Friday, August 1, 2008

Senate bill stalls; talks continue

A Democratic bill that would impose limits on institutional investments in energy commodities failed to pass a procedural vote in the Senate this morning, but aides to Democratic and Republican Senate leaders said they would continue working through the weekend toward a compromise that could clear the way for a full vote, according to Pensions & Investments.

The legislation, introduced by Senate Majority Leader Harry Reid, D-Nev., and other Senate Democrats on July 15, has been stalled by a dispute between Senate Democrats and Republicans about what other provisions besides speculation limits should be included in the bill.

Also yesterday, the $230.2 billion California Public Employees’ Retirement System, Sacramento, made clear to federal legislators that it opposes any effort to limit commodities investments.

“CalPERS stands ready to work with the Congress and with the CFTC to respond to abusive market practices,” according to a CalPERS statement sent to legislators. “However, CalPERS strongly opposes legislation that would either directly or indirectly prohibit and/or unnecessarily limit sophisticated institutional investors from investing in commodity-based securities.

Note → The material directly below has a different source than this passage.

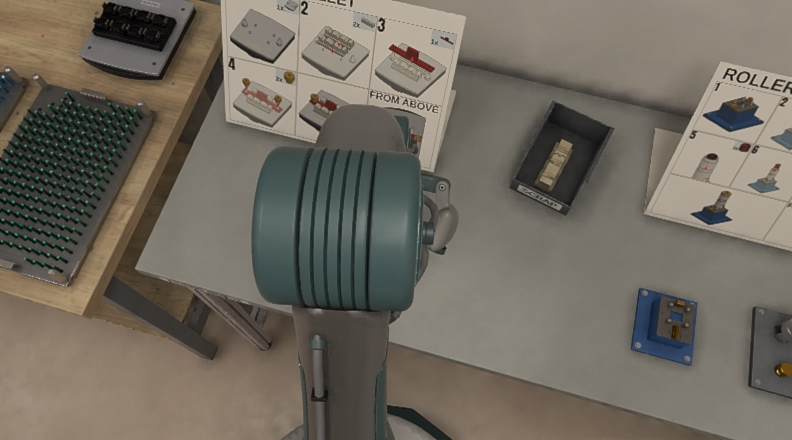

“Federally mandated restriction on our ability to fully exercise our fiduciary responsibility would establish a dangerous precedent impacting countless institutional investors to the detriment of millions of workers, retirees and their beneficiaries, plan sponsors and the overall U.S. economy,” CalPERS said.

On Thursday, the House Agriculture Committee approved legislation that also addresses commodity speculation but has no pension fund investment limits. That measure now goes to the House floor for a vote.